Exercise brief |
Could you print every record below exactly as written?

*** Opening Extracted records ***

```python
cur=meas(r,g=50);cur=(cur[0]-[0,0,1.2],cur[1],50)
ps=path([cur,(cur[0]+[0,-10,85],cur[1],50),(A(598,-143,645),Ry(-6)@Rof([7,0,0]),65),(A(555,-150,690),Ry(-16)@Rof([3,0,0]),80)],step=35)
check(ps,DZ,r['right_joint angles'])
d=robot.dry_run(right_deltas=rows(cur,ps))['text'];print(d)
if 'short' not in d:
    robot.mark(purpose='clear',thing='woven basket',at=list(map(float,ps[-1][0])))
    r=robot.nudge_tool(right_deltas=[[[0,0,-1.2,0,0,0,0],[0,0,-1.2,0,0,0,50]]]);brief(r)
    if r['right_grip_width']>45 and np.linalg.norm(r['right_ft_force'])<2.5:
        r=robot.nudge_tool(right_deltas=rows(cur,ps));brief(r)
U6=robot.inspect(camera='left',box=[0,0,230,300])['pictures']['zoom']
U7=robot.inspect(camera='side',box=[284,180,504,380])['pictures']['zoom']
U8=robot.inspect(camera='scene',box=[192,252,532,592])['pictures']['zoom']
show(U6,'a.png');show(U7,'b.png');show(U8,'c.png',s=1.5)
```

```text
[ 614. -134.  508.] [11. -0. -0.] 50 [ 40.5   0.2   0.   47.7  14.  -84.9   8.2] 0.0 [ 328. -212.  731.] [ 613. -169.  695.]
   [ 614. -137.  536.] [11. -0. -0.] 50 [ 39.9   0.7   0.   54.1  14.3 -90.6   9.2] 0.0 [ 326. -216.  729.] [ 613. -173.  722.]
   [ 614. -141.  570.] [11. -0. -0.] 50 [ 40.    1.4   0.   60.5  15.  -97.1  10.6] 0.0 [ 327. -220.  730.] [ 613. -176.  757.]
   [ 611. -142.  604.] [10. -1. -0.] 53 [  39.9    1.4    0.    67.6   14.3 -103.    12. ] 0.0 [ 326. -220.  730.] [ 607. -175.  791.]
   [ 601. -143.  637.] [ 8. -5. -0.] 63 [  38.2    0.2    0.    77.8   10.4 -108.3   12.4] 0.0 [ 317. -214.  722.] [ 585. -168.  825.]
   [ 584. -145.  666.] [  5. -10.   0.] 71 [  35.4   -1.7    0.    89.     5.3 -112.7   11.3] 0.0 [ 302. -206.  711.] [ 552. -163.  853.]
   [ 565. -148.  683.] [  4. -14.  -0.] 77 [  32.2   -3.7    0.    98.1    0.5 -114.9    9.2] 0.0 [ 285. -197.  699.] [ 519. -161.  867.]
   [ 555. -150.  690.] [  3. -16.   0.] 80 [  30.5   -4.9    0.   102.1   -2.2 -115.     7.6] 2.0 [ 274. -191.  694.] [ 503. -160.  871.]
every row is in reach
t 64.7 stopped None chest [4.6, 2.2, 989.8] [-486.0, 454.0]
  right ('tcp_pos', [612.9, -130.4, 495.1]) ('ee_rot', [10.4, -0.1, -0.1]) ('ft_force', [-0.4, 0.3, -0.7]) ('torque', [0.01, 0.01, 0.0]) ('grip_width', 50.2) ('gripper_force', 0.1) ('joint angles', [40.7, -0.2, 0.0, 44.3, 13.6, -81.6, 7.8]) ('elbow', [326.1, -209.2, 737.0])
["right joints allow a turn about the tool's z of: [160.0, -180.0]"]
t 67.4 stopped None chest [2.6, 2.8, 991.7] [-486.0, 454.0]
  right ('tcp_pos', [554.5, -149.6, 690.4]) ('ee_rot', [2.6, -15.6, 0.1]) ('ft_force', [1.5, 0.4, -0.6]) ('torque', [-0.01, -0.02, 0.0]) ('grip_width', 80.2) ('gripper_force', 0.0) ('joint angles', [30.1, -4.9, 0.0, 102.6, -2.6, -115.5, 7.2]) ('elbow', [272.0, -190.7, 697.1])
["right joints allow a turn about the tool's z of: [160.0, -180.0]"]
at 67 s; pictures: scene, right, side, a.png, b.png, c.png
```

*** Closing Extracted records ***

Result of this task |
```python
cur=meas(r,g=50);cur=(cur[0]-[0,0,1.2],cur[1],50)
ps=path([cur,(cur[0]+[0,-10,85],cur[1],50),(A(598,-143,645),Ry(-6)@Rof([7,0,0]),65),(A(555,-150,690),Ry(-16)@Rof([3,0,0]),80)],step=35)
check(ps,DZ,r['right_joint angles'])
d=robot.dry_run(right_deltas=rows(cur,ps))['text'];print(d)
if 'short' not in d:
    robot.mark(purpose='clear',thing='woven basket',at=list(map(float,ps[-1][0])))
    r=robot.nudge_tool(right_deltas=[[[0,0,-1.2,0,0,0,0],[0,0,-1.2,0,0,0,50]]]);brief(r)
    if r['right_grip_width']>45 and np.linalg.norm(r['right_ft_force'])<2.5:
        r=robot.nudge_tool(right_deltas=rows(cur,ps));brief(r)
U6=robot.inspect(camera='left',box=[0,0,230,300])['pictures']['zoom']
U7=robot.inspect(camera='side',box=[284,180,504,380])['pictures']['zoom']
U8=robot.inspect(camera='scene',box=[192,252,532,592])['pictures']['zoom']
show(U6,'a.png');show(U7,'b.png');show(U8,'c.png',s=1.5)
```

```text
[ 614. -134.  508.] [11. -0. -0.] 50 [ 40.5   0.2   0.   47.7  14.  -84.9   8.2] 0.0 [ 328. -212.  731.] [ 613. -169.  695.]
   [ 614. -137.  536.] [11. -0. -0.] 50 [ 39.9   0.7   0.   54.1  14.3 -90.6   9.2] 0.0 [ 326. -216.  729.] [ 613. -173.  722.]
   [ 614. -141.  570.] [11. -0. -0.] 50 [ 40.    1.4   0.   60.5  15.  -97.1  10.6] 0.0 [ 327. -220.  730.] [ 613. -176.  757.]
   [ 611. -142.  604.] [10. -1. -0.] 53 [  39.9    1.4    0.    67.6   14.3 -103.    12. ] 0.0 [ 326. -220.  730.] [ 607. -175.  791.]
   [ 601. -143.  637.] [ 8. -5. -0.] 63 [  38.2    0.2    0.    77.8   10.4 -108.3   12.4] 0.0 [ 317. -214.  722.] [ 585. -168.  825.]
   [ 584. -145.  666.] [  5. -10.   0.] 71 [  35.4   -1.7    0.    89.     5.3 -112.7   11.3] 0.0 [ 302. -206.  711.] [ 552. -163.  853.]
   [ 565. -148.  683.] [  4. -14.  -0.] 77 [  32.2   -3.7    0.    98.1    0.5 -114.9    9.2] 0.0 [ 285. -197.  699.] [ 519. -161.  867.]
   [ 555. -150.  690.] [  3. -16.   0.] 80 [  30.5   -4.9    0.   102.1   -2.2 -115.     7.6] 2.0 [ 274. -191.  694.] [ 503. -160.  871.]
every row is in reach
t 64.7 stopped None chest [4.6, 2.2, 989.8] [-486.0, 454.0]
  right ('tcp_pos', [612.9, -130.4, 495.1]) ('ee_rot', [10.4, -0.1, -0.1]) ('ft_force', [-0.4, 0.3, -0.7]) ('torque', [0.01, 0.01, 0.0]) ('grip_width', 50.2) ('gripper_force', 0.1) ('joint angles', [40.7, -0.2, 0.0, 44.3, 13.6, -81.6, 7.8]) ('elbow', [326.1, -209.2, 737.0])
["right joints allow a turn about the tool's z of: [160.0, -180.0]"]
t 67.4 stopped None chest [2.6, 2.8, 991.7] [-486.0, 454.0]
  right ('tcp_pos', [554.5, -149.6, 690.4]) ('ee_rot', [2.6, -15.6, 0.1]) ('ft_force', [1.5, 0.4, -0.6]) ('torque', [-0.01, -0.02, 0.0]) ('grip_width', 80.2) ('gripper_force', 0.0) ('joint angles', [30.1, -4.9, 0.0, 102.6, -2.6, -115.5, 7.2]) ('elbow', [272.0, -190.7, 697.1])
["right joints allow a turn about the tool's z of: [160.0, -180.0]"]
at 67 s; pictures: scene, right, side, a.png, b.png, c.png
```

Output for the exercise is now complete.